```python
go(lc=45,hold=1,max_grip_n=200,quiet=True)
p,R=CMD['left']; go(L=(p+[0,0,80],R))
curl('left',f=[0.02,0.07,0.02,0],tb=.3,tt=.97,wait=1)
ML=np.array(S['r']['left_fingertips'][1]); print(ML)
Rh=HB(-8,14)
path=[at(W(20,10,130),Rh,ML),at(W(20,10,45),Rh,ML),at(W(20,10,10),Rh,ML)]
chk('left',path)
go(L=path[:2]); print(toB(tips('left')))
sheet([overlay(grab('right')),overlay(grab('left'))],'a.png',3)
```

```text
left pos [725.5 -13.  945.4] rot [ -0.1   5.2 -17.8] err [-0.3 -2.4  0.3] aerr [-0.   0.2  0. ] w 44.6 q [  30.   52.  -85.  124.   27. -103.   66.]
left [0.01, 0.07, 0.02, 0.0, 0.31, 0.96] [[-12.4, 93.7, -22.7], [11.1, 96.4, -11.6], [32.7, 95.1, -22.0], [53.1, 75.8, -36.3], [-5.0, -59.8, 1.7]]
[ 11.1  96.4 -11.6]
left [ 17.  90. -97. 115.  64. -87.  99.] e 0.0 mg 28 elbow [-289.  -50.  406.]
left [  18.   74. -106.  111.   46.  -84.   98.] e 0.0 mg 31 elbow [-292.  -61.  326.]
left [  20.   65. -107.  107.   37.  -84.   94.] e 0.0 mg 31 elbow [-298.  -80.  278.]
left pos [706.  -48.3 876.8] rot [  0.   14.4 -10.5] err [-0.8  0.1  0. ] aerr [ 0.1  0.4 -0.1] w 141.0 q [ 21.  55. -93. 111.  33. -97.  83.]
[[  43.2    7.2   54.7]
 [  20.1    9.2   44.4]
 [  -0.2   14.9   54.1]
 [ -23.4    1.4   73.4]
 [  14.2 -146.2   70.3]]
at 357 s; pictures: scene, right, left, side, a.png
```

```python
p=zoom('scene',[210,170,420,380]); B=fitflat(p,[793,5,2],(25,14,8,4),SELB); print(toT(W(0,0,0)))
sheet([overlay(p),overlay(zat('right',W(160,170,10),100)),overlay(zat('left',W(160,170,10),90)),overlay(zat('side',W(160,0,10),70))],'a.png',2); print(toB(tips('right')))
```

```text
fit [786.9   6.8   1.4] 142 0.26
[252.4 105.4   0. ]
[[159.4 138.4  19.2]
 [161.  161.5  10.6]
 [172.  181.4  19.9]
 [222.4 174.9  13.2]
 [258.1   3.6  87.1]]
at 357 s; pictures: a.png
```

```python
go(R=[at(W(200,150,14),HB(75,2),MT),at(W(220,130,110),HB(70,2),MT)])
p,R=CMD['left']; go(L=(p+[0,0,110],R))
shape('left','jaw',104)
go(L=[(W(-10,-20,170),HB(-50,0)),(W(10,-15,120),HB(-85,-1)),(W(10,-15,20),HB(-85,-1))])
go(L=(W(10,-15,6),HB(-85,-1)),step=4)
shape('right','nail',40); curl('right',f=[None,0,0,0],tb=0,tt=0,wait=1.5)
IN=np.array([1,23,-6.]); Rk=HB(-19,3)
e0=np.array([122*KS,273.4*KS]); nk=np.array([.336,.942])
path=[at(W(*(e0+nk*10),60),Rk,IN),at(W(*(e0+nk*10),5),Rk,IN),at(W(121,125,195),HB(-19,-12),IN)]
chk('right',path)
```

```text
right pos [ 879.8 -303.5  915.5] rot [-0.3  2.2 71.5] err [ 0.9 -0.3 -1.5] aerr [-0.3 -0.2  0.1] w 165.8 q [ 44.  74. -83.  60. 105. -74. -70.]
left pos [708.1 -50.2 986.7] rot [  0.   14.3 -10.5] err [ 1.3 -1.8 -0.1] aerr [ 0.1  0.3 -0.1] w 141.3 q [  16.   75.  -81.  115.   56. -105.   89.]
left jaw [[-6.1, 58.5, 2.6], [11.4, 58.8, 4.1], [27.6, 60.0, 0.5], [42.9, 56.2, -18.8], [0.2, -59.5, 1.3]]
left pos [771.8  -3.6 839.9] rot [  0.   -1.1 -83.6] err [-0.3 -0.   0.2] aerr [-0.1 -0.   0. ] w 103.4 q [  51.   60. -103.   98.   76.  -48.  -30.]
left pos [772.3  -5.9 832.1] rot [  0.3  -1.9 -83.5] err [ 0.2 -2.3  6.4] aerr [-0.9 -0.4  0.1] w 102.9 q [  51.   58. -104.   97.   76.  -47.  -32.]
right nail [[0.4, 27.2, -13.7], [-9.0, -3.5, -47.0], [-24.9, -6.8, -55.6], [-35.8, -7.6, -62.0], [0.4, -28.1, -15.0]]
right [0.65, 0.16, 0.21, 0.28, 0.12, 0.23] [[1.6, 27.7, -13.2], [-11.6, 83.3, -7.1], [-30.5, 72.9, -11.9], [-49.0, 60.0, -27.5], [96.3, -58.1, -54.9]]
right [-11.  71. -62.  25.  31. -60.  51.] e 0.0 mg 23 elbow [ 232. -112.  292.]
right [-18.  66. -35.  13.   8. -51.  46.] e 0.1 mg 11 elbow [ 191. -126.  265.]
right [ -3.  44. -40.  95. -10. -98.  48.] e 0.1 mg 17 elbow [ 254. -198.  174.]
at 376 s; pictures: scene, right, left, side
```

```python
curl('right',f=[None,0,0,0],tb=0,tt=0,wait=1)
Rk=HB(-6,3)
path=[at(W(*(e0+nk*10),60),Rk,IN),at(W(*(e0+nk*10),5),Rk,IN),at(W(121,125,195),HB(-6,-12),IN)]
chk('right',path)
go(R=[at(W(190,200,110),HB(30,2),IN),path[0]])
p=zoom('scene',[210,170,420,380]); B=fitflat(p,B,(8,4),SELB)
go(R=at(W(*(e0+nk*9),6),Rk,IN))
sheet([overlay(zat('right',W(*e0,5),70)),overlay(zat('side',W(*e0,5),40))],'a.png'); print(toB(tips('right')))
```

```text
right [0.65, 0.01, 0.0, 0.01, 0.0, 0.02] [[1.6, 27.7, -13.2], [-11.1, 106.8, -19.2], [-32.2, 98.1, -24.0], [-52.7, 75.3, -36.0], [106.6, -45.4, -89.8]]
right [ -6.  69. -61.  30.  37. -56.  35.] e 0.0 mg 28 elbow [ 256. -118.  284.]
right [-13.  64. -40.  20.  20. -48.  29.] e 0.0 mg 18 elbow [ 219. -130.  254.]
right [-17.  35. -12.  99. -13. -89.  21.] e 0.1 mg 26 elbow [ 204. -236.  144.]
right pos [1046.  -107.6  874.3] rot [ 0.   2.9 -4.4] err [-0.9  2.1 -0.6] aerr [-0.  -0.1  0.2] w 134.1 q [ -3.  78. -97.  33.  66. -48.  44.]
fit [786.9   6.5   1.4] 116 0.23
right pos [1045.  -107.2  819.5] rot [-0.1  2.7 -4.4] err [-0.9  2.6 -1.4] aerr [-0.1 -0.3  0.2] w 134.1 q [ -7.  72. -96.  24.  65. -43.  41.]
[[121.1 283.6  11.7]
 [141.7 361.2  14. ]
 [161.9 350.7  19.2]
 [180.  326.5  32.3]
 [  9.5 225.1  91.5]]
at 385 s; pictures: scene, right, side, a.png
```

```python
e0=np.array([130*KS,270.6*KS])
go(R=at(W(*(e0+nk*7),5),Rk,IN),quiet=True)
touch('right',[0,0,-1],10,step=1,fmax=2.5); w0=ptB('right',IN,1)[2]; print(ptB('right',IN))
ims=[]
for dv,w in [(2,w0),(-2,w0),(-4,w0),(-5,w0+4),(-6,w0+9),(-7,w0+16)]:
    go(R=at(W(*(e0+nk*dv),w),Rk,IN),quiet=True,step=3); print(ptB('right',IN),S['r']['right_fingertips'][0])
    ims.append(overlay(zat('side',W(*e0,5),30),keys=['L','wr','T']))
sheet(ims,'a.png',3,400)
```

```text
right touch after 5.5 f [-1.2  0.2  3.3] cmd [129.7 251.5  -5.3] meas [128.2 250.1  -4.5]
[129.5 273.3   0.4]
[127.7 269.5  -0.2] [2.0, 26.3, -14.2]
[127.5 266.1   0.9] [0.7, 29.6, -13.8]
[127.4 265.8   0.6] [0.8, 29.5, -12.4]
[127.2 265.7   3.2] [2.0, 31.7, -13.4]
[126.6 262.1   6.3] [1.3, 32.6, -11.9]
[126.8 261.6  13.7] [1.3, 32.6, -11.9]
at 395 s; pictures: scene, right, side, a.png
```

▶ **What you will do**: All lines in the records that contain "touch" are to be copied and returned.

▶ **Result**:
touch('right',[0,0,-1],10,step=1,fmax=2.5); w0=ptB('right',IN,1)[2]; print(ptB('right',IN))
right touch after 5.5 f [-1.2  0.2  3.3] cmd [129.7 251.5  -5.3] meas [128.2 250.1  -4.5]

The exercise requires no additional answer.